Enfance et diagnostic
Je viens d’une famille où le syndrome d'Ehlers-Danlos (SED) se transmet de mère en fille. Depuis toute petite, mon quotidien se moule à plusieurs contraintes. Sans être informée sur la nature de notre maladie ni savoir comment elle se manifeste vraiment dans notre corps, je mène une existence sur le qui-vive. Quand tout ça va flancher?

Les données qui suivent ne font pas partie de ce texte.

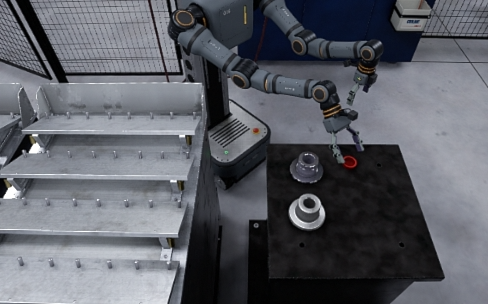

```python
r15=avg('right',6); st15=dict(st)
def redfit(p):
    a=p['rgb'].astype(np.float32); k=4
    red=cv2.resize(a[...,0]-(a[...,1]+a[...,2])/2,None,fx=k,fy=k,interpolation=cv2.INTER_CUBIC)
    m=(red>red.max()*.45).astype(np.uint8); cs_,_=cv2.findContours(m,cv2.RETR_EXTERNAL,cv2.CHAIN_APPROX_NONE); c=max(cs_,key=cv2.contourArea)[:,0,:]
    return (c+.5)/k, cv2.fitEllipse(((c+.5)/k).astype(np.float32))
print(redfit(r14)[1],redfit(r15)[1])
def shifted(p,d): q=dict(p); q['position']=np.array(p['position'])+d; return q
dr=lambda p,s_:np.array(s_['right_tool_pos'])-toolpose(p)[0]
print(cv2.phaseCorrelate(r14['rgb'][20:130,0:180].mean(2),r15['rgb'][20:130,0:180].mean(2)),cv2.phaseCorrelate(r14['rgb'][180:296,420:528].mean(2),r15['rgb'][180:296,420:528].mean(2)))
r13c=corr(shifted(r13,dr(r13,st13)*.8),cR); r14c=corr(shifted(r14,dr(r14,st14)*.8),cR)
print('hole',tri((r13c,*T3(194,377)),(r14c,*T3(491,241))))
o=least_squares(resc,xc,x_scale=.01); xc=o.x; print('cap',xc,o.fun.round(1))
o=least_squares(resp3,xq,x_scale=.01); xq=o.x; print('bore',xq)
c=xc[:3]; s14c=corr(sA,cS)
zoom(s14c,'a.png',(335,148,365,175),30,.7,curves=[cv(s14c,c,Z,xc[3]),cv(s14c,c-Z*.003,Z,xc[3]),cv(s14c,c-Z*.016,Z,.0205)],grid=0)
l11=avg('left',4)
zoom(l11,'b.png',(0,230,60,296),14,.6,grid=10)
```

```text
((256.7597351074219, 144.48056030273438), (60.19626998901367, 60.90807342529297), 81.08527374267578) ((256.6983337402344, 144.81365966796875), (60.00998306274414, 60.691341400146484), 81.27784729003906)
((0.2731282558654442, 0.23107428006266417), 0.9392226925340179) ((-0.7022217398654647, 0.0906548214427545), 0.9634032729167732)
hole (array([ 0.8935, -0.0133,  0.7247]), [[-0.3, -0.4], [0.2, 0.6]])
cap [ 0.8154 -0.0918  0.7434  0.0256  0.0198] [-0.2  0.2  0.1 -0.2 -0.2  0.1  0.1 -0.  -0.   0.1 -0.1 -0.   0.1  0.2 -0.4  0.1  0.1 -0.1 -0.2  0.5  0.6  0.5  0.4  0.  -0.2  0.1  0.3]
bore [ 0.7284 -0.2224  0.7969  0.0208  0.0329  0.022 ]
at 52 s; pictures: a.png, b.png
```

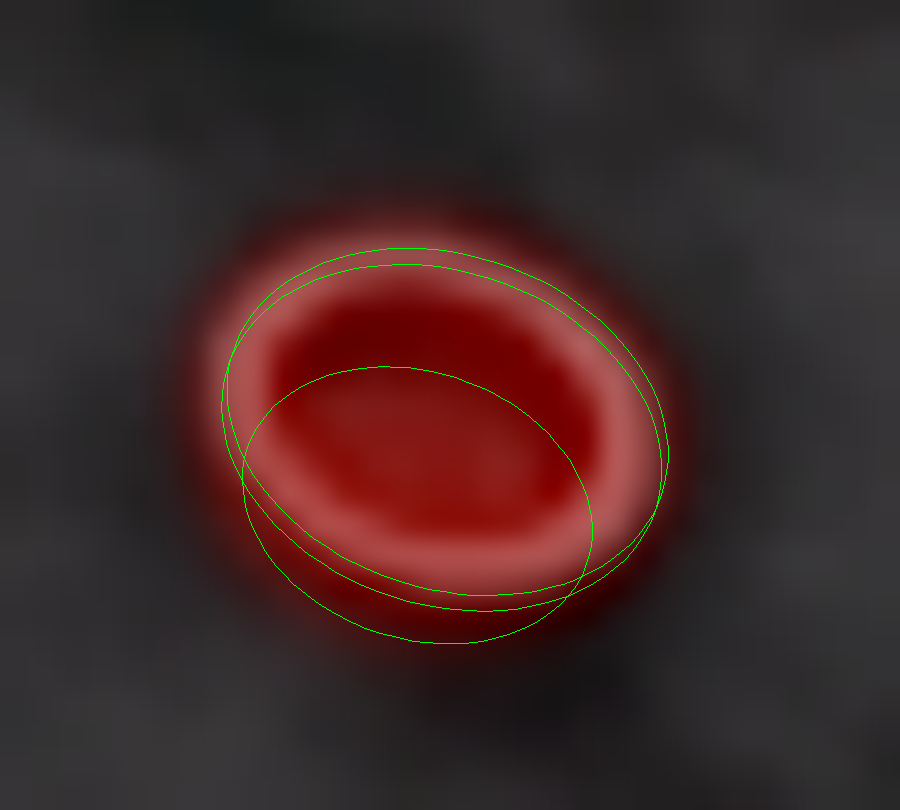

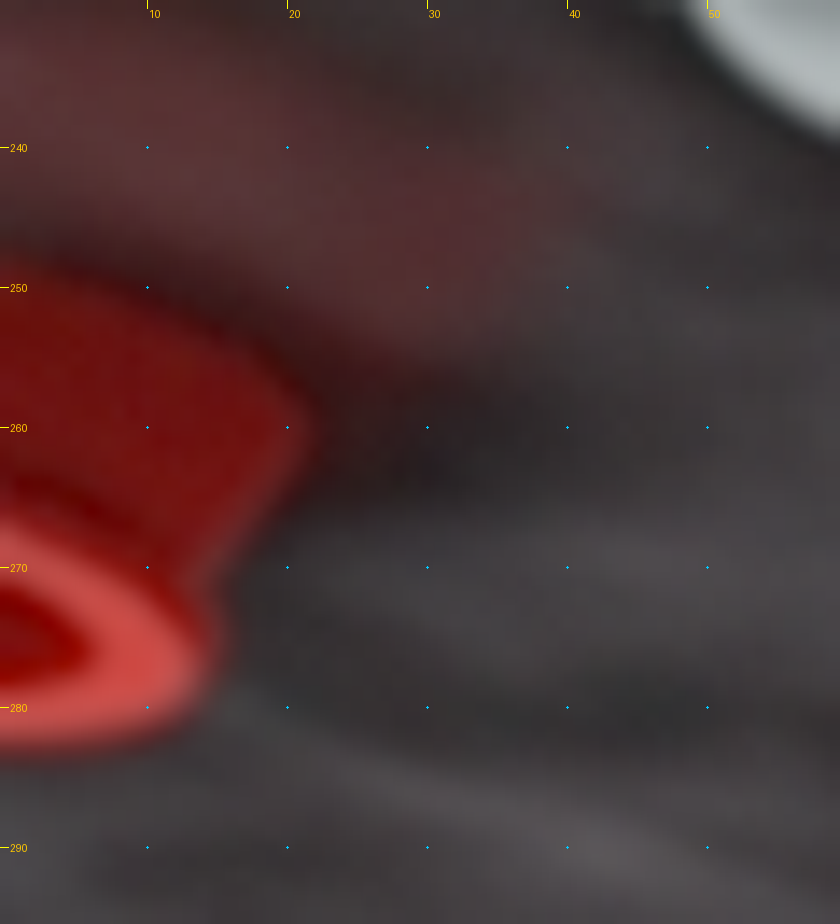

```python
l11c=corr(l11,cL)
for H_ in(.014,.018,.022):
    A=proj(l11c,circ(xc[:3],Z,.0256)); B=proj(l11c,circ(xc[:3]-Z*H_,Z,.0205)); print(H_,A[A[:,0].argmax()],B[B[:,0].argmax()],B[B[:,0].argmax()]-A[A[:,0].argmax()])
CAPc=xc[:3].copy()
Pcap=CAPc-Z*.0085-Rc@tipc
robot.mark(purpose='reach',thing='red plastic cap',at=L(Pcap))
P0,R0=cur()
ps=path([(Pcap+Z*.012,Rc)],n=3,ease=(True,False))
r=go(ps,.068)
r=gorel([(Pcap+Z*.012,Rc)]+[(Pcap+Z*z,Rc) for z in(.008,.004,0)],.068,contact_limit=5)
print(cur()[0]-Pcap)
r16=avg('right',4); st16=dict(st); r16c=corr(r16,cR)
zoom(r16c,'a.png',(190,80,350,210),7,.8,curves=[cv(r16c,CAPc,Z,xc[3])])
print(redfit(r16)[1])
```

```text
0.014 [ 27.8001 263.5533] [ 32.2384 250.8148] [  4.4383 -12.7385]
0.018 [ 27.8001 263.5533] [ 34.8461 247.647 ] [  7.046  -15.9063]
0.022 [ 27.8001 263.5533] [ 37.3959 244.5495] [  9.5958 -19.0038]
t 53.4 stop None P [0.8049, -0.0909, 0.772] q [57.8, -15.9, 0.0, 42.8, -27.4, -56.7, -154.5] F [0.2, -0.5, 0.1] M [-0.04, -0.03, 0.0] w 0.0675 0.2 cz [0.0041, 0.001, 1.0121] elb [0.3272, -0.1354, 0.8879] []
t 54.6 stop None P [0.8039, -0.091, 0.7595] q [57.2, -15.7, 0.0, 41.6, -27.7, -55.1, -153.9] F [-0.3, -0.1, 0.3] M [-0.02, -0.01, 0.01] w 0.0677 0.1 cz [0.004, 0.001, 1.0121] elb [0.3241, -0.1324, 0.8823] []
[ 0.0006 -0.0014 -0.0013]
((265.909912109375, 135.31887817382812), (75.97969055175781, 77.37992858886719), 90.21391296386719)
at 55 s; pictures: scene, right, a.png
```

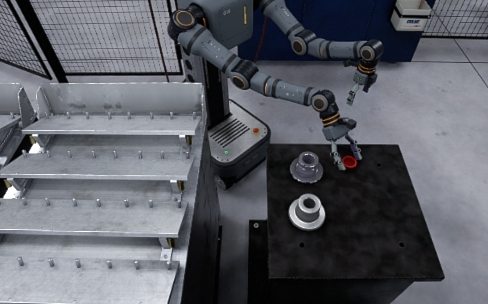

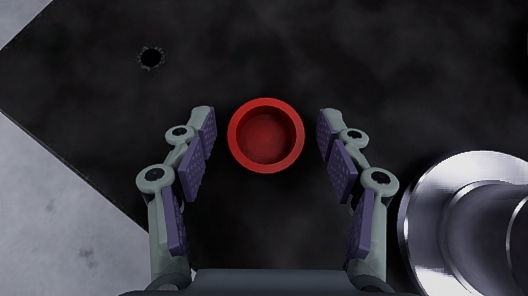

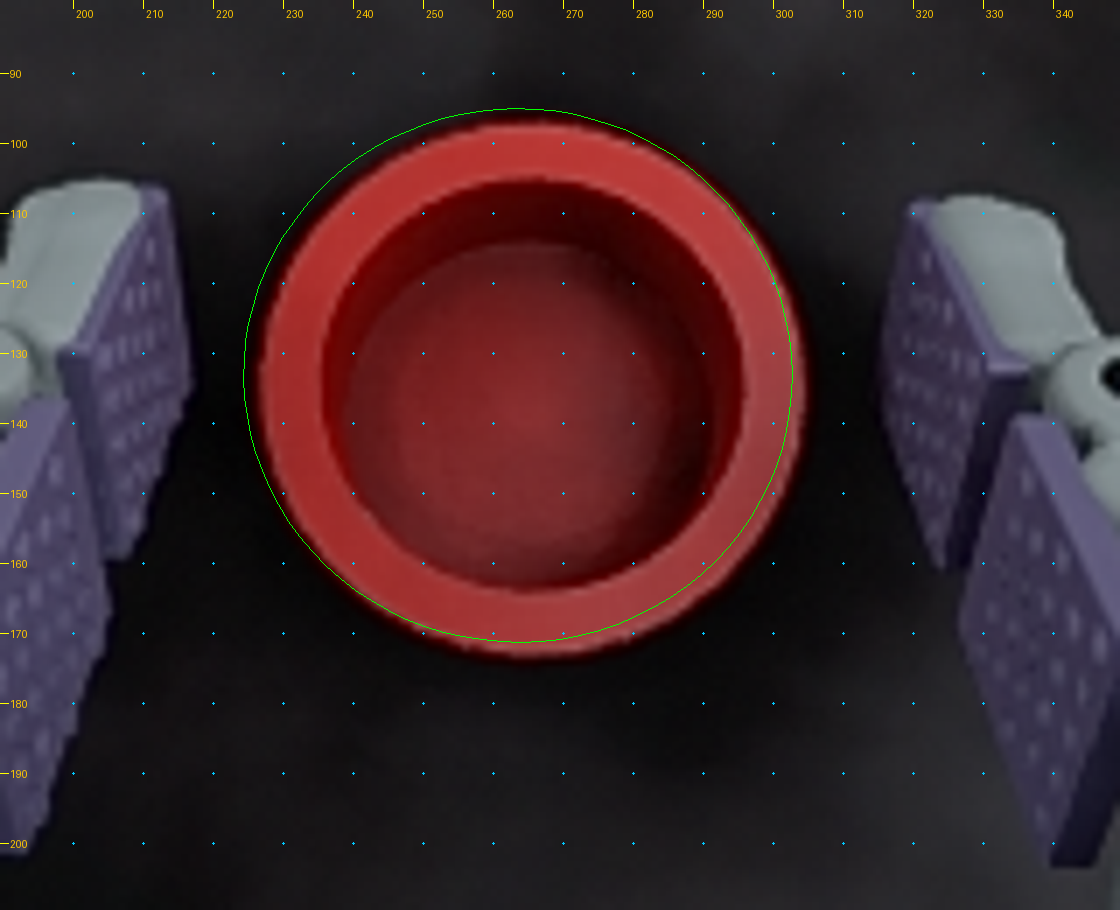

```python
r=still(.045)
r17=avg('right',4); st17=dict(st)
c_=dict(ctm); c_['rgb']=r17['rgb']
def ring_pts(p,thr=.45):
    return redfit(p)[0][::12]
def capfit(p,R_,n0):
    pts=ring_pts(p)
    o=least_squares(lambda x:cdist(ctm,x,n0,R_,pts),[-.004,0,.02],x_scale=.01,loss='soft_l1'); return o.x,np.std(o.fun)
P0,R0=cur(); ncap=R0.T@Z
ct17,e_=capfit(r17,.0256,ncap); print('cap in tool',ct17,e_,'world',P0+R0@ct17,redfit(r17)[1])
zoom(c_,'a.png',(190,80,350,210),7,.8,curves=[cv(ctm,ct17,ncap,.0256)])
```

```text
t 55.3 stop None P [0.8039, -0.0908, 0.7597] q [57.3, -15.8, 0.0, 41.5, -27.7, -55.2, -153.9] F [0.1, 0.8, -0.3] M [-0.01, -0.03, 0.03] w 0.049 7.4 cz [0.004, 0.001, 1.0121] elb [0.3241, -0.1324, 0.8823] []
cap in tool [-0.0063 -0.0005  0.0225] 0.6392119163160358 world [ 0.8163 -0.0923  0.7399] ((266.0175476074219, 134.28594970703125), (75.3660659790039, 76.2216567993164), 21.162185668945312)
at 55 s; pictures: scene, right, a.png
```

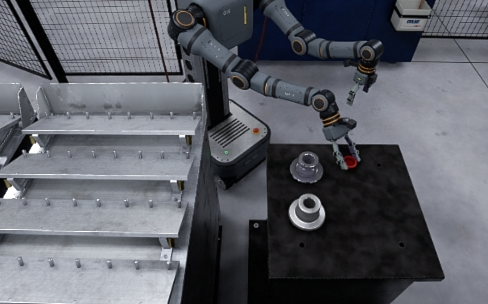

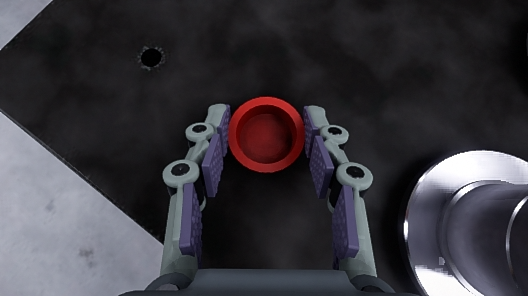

Au début des années 1990, le diagnostic génétique du SED n’existe pas au Québec. On déduit la maladie par la présence de symptômes. L’élasticité de ma peau et les nombreuses ecchymoses qui apparaissent sur mon corps donnent de bons indices à ma mère que je porte sa maladie. Un peu casse-cou, à vouloir grimper et sautiller, je me retrouve souvent à l’urgence pour des points de suture. Dès la maternelle, tellement couverte de bleus, mon enseignante s’inquiète. C’est donc dictée par des parents qui craignent que je fasse du vélo, que je tombe, que je pratique certains sports que je traverse mon enfance. L’école primaire vient avec des surnoms moins valorisants, comme Jell-O parce que ma peau s’étire.
En ce qui concerne le diagnostic, on l’a toujours su et on nous a toujours cru. J’ai la chance de ne pas être passée par un long parcours d’errance diagnostic. Pas peu dire!
C’est à la suite d’un accident de la route que j’atterris dans le bureau d’un spécialiste en génétique qui envoie un prélèvement aux États-Unis à des fins d’analyse. On me prévient que ça sera long, donc j’oublie.
Le système de santé étant ce qu’il est, c’est presque quinze ans plus tard que mon médecin de famille reçoit une feuille où s’inscrit « COL3A1 ».
Ça pourrait ressembler à une plaque d’immatriculation, mais quand on est SED, ça signifie surtout le type vasculaire. Un type rare, environ 1 personne sur 200 000, qui s’attaque aux vaisseaux sanguins, au cœur, aux systèmes digestif et reproducteur. Ce diagnostic représente aussi une espérance de vie moyenne de 51 ans. Avoir ce verdict déclenche un frisson épouvantable qui détruit rapidement les plans à long terme. À ce moment-là, j’ai 30 ans. Il me reste environ 20 ans à vivre selon les pronostics, mais mon historique familial me laisse croire que mon avenir sera écourté.
Depuis, je m’adapte, j’accepte et modifie mes habitudes de vie dans l’espoir d’une longévité. Une vie avec le SED, c’est pour moi la tentative de contrôle sur mon hygiène de vie tous azimuts. Délicat, c’est une manière de documenter une vie modulée par des espoirs de pérennité.